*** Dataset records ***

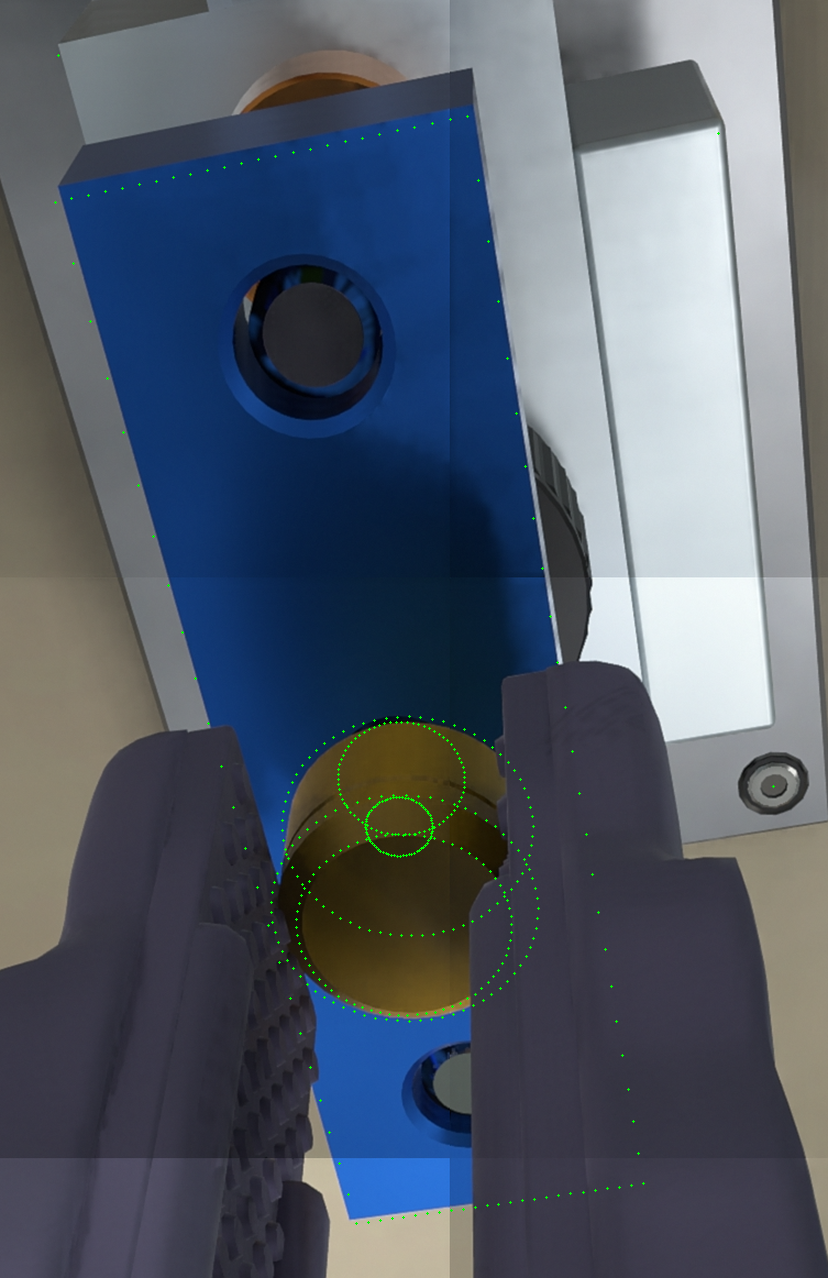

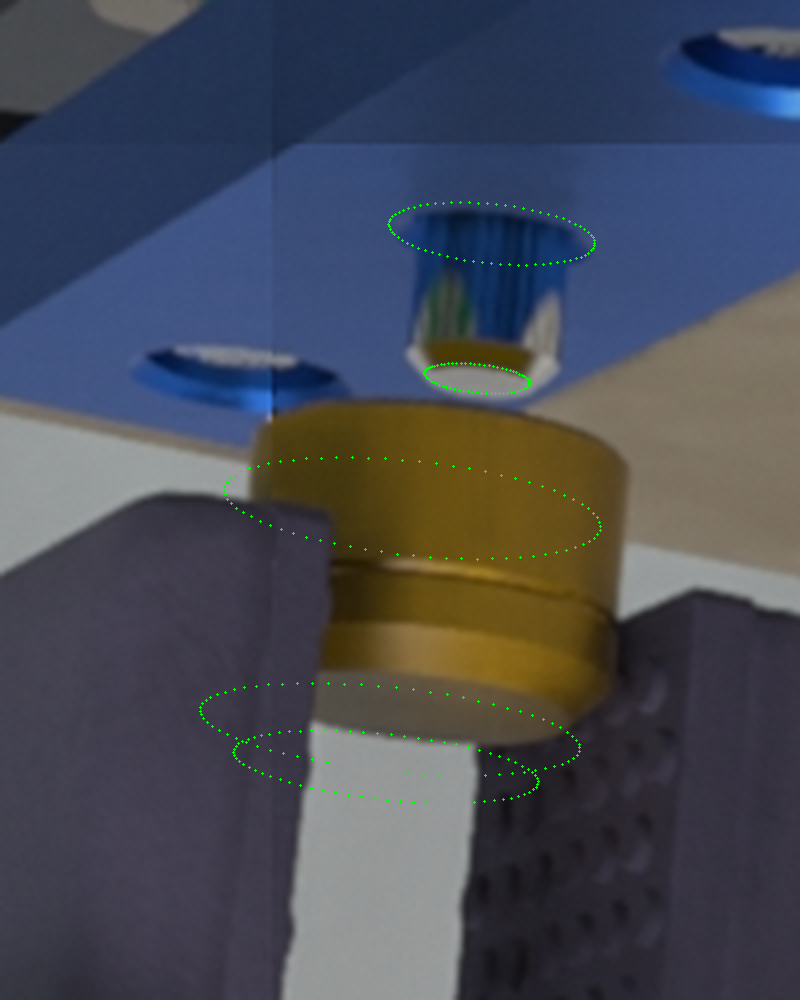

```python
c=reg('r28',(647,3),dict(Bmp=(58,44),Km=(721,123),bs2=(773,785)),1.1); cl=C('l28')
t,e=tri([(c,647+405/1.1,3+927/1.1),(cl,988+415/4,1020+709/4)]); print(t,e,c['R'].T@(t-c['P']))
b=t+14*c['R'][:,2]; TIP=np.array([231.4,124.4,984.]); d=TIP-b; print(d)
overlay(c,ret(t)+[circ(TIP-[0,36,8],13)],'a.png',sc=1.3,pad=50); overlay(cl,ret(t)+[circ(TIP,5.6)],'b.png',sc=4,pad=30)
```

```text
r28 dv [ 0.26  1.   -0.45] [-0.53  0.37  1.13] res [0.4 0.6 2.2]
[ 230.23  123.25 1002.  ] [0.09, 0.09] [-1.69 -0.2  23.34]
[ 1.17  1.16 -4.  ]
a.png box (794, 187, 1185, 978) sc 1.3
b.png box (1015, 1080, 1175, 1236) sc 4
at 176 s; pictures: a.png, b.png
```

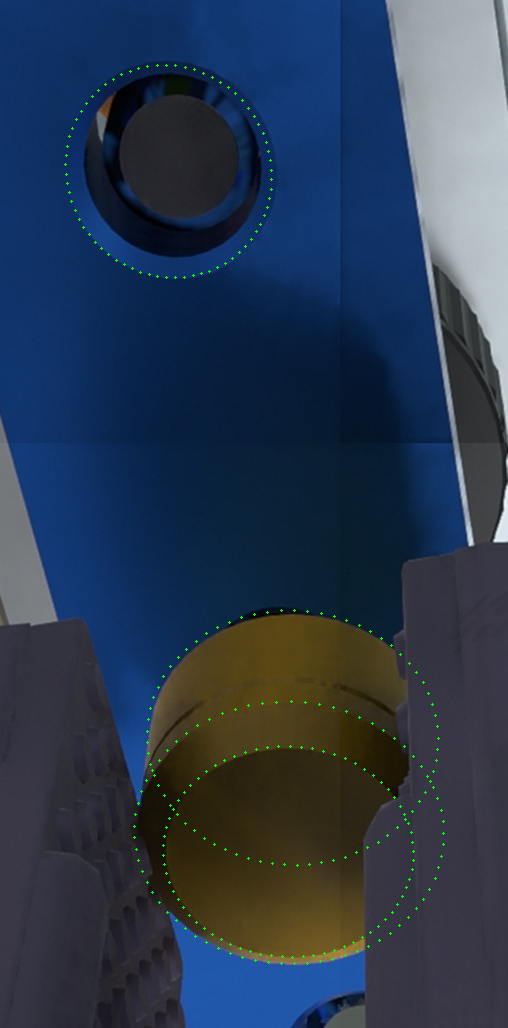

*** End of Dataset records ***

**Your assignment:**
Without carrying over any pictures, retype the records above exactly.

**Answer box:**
```python
c=reg('r28',(647,3),dict(Bmp=(58,44),Km=(721,123),bs2=(773,785)),1.1); cl=C('l28')
t,e=tri([(c,647+405/1.1,3+927/1.1),(cl,988+415/4,1020+709/4)]); print(t,e,c['R'].T@(t-c['P']))
b=t+14*c['R'][:,2]; TIP=np.array([231.4,124.4,984.]); d=TIP-b; print(d)
overlay(c,ret(t)+[circ(TIP-[0,36,8],13)],'a.png',sc=1.3,pad=50); overlay(cl,ret(t)+[circ(TIP,5.6)],'b.png',sc=4,pad=30)
```

```text
r28 dv [ 0.26  1.   -0.45] [-0.53  0.37  1.13] res [0.4 0.6 2.2]
[ 230.23  123.25 1002.  ] [0.09, 0.09] [-1.69 -0.2  23.34]
[ 1.17  1.16 -4.  ]
a.png box (794, 187, 1185, 978) sc 1.3
b.png box (1015, 1080, 1175, 1236) sc 4
at 176 s; pictures: a.png, b.png
```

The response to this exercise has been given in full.